So now that I have dug deep into my head....there are my reasons. And I realize most are excuses. I feel there is a wall and I can't get over it. How crazy considering my behavior these past four years. I will work this out. I guess having the volume of men has made me feel comforted in a warped way. Also afraid to let one go, just in case I didn't see their positive attributes clearly.

I have decided to take the weekend and do as much as I can with the house. Organize my work and starting Monday....start fresh.

It's time. It's time to let go and move ahead. Receiving so many messages yesterday was insane. All these men just made the situation more confusing. I did actually find a dozen or so more...craziness but I guess a good craziness. Other woman would probably die for what I have right now. A single friend came over yesterday and was browsing through the men. Shit, when are you scheduling the Fucking Feast...was her response. She doesn't know about my past. She is pushing me to jump in. I have my bathing suit, bathing cap, nose plugs, fins on....just standing on the edge of the pool in diving position(can you visualize it). Its time to make that jump! thanks Clem...

Thursday, October 15, 2009

Doing Okay

I admit, I am tired. Working so hard, taking care of the kids and I gotta believe that the stress is really making me tired. As for my social life. I put my pix up on a dating site. Quite frankly, I had been browsing there before but never really jumped in. So yesterday, I decided to put my pix up. Well oh well, I had received ober 75 emails today. So what do you do with all those emails? You need a secretary to review them. And I began. Reminded me of the first days on Ashley Madison. Truth is, I pulled about a dozen guys and wrote them back. Cute but single guys are looking for a commitment and that is the last thing that I want. I want less of a commitment now then when I was married!

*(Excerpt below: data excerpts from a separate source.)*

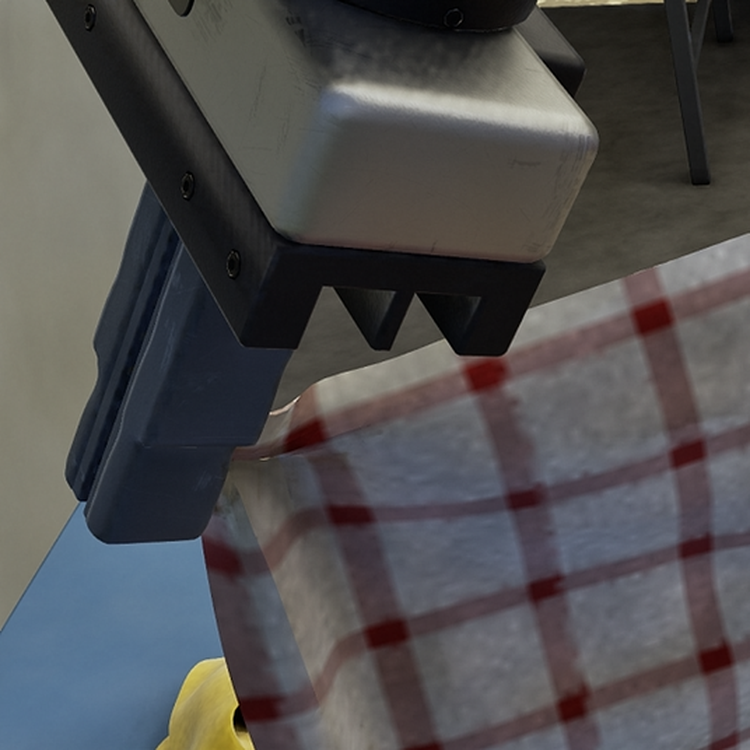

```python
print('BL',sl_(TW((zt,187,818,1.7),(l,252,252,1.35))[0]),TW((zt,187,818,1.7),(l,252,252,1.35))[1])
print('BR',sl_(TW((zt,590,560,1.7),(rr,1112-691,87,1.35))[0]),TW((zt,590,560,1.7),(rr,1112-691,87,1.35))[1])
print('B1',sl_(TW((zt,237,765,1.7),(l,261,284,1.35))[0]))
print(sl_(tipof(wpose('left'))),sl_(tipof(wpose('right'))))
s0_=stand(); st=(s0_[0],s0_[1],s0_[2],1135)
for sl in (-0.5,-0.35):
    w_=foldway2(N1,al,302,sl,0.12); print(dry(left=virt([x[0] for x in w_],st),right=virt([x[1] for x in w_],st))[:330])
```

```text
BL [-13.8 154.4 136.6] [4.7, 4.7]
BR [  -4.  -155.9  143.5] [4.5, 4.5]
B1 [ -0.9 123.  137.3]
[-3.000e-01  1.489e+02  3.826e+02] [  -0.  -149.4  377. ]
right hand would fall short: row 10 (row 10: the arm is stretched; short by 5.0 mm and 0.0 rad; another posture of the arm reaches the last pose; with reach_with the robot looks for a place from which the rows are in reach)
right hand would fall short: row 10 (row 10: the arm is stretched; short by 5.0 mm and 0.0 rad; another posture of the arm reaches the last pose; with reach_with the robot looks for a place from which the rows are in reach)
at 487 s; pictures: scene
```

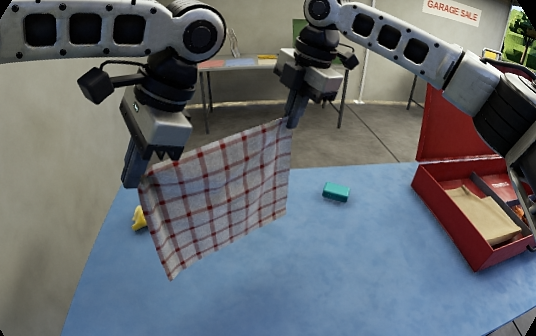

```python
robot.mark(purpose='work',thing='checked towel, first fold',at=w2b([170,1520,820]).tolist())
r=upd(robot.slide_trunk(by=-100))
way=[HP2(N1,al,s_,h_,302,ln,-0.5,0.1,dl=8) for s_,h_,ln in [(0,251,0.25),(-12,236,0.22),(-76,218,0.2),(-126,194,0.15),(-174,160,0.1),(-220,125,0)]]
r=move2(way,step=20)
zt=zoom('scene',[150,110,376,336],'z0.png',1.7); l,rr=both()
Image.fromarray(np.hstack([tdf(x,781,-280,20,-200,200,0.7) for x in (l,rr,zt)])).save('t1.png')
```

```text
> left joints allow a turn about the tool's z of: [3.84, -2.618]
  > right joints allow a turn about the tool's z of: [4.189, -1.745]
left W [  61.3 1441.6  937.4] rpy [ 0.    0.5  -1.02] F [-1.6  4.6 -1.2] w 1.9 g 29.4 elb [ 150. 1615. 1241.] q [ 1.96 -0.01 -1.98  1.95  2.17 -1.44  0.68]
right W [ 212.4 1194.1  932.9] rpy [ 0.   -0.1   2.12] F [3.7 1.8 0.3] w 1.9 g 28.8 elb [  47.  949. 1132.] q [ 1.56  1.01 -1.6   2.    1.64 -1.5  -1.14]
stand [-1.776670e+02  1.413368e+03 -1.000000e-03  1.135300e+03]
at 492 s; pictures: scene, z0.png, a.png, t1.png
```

Here's the thing. I am so damn horny. I think I am a dog in heat right now. I am free. I can date as much as I want. and I haven't. I can't tell you how badly I want to feel a hard cock inside of me. If I masturbate anymore, my clit will literally rub off. So, I need to take a look in the pond because there are a lot of tadpoles but no body seems to be stepping up to become a true frog yet.

Mr. Porsche- things are good. We haven't seen each other but things are good. He is attentive and since I have backed off--well you know they are there for you more.

Mr. Astronaut- yup, he's still around. Actually, he is my regular chatting buddy. I like him. I know, you are saying he was an ass. And yes, he still wants that threesome, but I love his chat. I love that at 3am if I can't sleep, I can send him a message and he will wake up to talk to me. I need to do him. The other day, we had phone sex. I think we would be good together for a hot affair. the chemistry is there.

The Guy My Friend Introduced Me too- He has to be my biggest supporter lately. He calls and checks up on me. He emails me. He has gotten so good that he can tell from three words how my mood is. Strangest thing, we have never seen each other and we are so close. He was waiting for me to be separated. He's coming out next week.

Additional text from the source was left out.